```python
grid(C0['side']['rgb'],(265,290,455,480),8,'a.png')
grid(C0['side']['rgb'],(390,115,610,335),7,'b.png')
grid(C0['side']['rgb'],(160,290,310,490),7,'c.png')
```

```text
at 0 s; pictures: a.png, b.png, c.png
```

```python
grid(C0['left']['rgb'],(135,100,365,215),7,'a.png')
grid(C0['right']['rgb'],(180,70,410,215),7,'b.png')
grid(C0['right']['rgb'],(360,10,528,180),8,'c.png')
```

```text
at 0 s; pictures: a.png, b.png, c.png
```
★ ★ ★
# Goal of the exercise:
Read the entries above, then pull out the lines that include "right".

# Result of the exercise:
grid(C0['right']['rgb'],(180,70,410,215),7,'b.png')
grid(C0['right']['rgb'],(360,10,528,180),8,'c.png')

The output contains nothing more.